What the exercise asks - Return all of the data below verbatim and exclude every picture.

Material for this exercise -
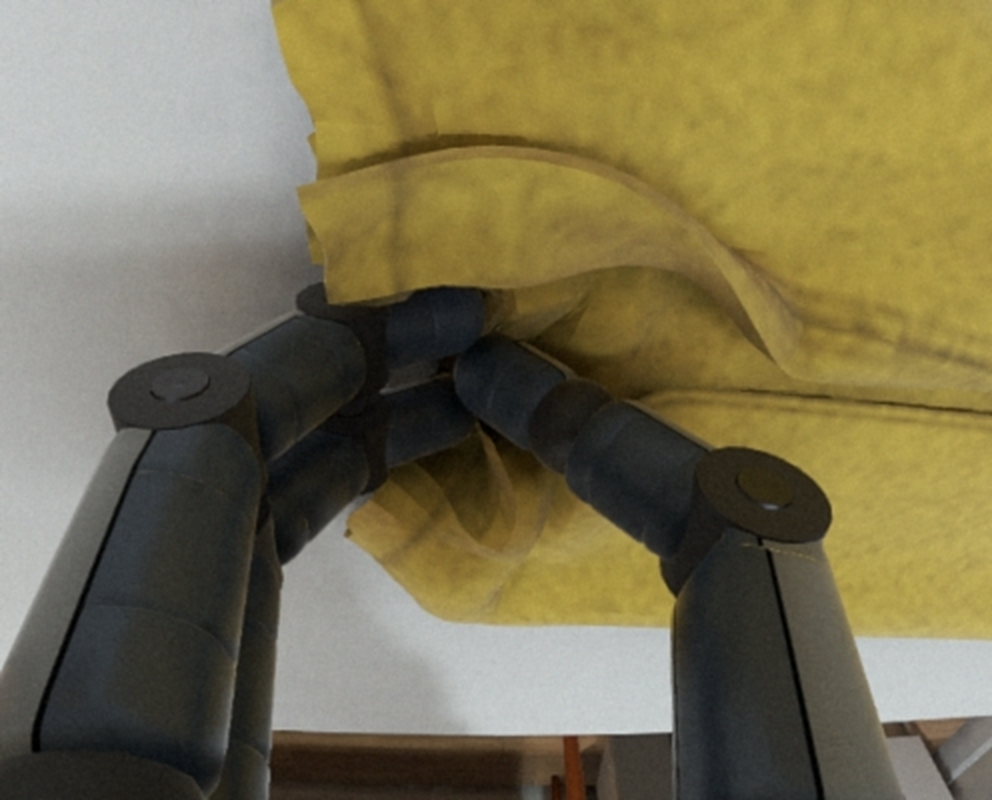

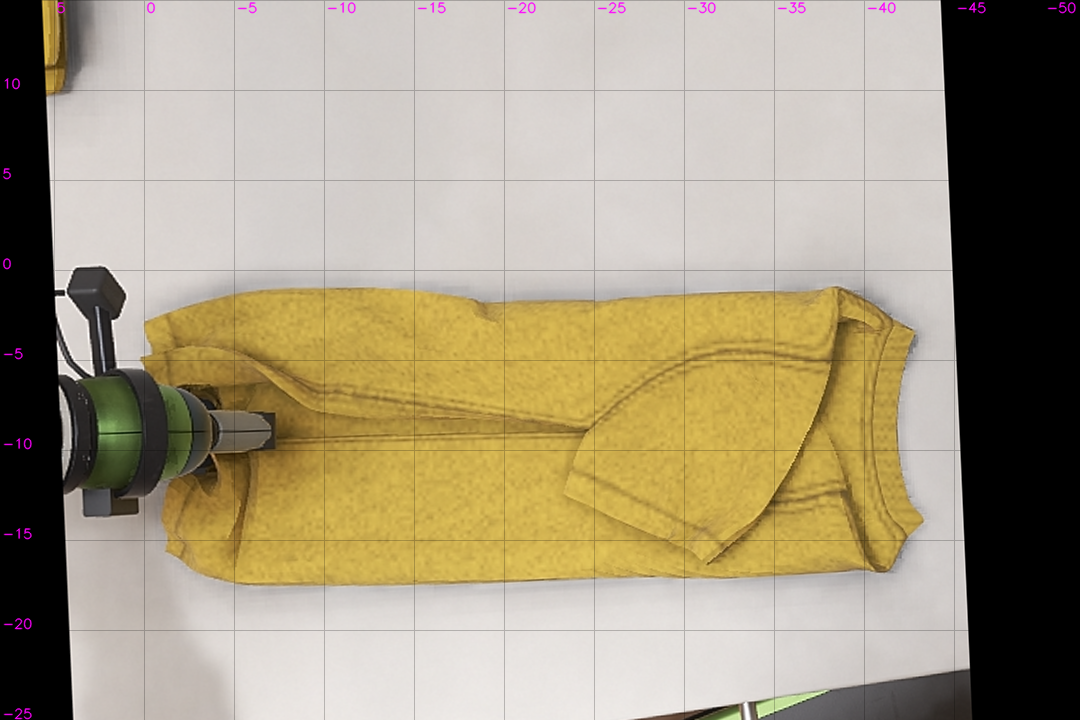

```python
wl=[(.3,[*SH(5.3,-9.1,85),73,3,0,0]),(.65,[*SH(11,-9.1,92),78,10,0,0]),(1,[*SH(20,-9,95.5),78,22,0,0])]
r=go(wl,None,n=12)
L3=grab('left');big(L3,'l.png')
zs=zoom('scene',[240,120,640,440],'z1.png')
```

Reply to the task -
```python
wl=[(.3,[*SH(5.3,-9.1,85),73,3,0,0]),(.65,[*SH(11,-9.1,92),78,10,0,0]),(1,[*SH(20,-9,95.5),78,22,0,0])]
r=go(wl,None,n=12)
L3=grab('left');big(L3,'l.png')
zs=zoom('scene',[240,120,640,440],'z1.png')
```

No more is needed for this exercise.